Dia melakukan apa yang diperintahkan dan mereka membawanya ke rumah sakit yang lebih baik di Abuja. Dia langsung dibawa ke UGD untuk pemeriksaan segera. Istrinya duduk di samping putrinya saat dia mencoba menghibur putrinya untuk berhenti menangis.
Muhsin memindai wajah mereka dan menggelengkan kepalanya. Pemandangan mereka benar-benar menyentuh hatinya. Dia gak bisa membayangkan hal seperti itu terjadi padanya atau siapa pun. Kehilangan ayah adalah sesuatu yang sangat besar dan menyedihkan.
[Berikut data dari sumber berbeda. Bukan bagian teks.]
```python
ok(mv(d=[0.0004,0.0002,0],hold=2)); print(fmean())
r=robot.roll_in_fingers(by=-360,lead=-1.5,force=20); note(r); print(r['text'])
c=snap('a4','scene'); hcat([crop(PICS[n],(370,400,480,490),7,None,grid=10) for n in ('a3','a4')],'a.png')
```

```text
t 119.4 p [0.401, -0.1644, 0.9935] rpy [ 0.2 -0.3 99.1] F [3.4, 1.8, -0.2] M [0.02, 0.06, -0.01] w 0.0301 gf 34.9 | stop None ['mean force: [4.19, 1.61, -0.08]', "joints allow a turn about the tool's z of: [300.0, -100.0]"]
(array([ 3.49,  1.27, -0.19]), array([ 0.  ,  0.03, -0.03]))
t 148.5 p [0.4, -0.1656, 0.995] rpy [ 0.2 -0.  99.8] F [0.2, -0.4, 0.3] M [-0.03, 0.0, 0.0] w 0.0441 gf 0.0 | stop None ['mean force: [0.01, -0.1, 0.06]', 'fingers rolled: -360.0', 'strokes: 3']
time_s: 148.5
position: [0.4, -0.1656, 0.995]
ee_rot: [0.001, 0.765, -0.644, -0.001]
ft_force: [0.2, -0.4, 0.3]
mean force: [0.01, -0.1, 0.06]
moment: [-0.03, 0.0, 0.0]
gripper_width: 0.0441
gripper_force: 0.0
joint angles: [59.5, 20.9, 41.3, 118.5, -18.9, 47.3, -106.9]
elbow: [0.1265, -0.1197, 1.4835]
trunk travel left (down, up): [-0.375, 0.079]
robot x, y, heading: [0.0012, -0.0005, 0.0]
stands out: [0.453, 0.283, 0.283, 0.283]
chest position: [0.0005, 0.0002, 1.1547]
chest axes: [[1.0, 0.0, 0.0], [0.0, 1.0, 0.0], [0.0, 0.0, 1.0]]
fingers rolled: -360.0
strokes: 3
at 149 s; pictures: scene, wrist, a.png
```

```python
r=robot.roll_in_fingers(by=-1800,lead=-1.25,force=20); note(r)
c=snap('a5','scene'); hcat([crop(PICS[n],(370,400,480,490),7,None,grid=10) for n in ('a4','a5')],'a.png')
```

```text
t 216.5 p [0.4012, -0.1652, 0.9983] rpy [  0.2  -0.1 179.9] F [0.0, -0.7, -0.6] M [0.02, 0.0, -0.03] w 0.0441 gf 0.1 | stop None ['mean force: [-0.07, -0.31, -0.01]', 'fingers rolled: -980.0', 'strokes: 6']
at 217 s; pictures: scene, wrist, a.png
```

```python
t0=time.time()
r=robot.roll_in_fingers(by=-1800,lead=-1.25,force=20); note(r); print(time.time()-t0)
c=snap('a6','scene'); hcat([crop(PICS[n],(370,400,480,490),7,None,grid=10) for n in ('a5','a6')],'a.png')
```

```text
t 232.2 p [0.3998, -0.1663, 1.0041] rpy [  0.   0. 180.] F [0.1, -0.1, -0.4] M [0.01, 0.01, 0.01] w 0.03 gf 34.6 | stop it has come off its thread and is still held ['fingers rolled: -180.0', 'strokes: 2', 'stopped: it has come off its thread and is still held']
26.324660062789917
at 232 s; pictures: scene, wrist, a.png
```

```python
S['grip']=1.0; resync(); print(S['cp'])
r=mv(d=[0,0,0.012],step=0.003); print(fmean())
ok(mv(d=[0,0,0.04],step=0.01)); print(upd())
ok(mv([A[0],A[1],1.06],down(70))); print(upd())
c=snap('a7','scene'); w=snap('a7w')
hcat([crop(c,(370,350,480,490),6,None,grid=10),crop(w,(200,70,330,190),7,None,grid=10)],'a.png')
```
"Kamu gak perlu khawatir, Dalia. Insya Allah ayahmu akan sehat lagi, doa kamu adalah yang dia butuhkan," ayah menenangkan. Dia menatap ayah dan tersenyum kecil. Dia ingin berterima kasih padanya tapi kata-kata itu sudah lama hilang. Mereka menunggu sekitar empat puluh lima menit sebelum dokter akhirnya keluar dan memanggil ayah saja. Dia gak tahu bagaimana memulai untuk memberi tahu istrinya tentang kondisi suaminya.
Ayah duduk di kantor dokter, siap untuk mendengar sesuatu yang positif tentang teman baiknya. Dokter menghela napas, gak bisa memikirkan cara untuk mulai berbicara. "Yah, alhaji.... Kondisi saudara Anda sebenarnya buruk. Kadar gula darahnya sangat tinggi sehingga merusak ginjalnya...."
"Tunggu dokter, saya gak ngerti apa yang Anda katakan," ayah memotongnya, bingung. Dia bisa ingat saat Ja'afaar memberitahunya bahwa dia didiagnosis menderita diabetes. Lebih dari lima belas tahun sekarang. "Diabetes dapat merusak ginjal dengan menyebabkan kerusakan pada pembuluh darah di dalam ginjal Anda. Unit penyaring ginjal dipenuhi dengan pembuluh darah kecil. Seiring waktu, kadar gula yang tinggi dalam darah dapat menyebabkan pembuluh darah ini menyempit dan tersumbat. Dan untuk saudara Anda, kami perhatikan bahwa dia gak hati-hati dengan obat-obatan atau apa yang dia makan sehingga mencapai tingkat ini."
Ayah terdiam beberapa saat. "Tapi apakah situasinya benar-benar buruk?" Ayah bertanya. "Ginjalnya rusak. Dia akan menjalani perawatan selama dua minggu untuk melihat bagaimana keadaannya," dokter menjelaskan. "Bisakah kita menemuinya sekarang?" Ayah bertanya. Dokter menggelengkan kepalanya, "dia belum sepenuhnya stabil." Dia berterima kasih padanya sebelum keluar.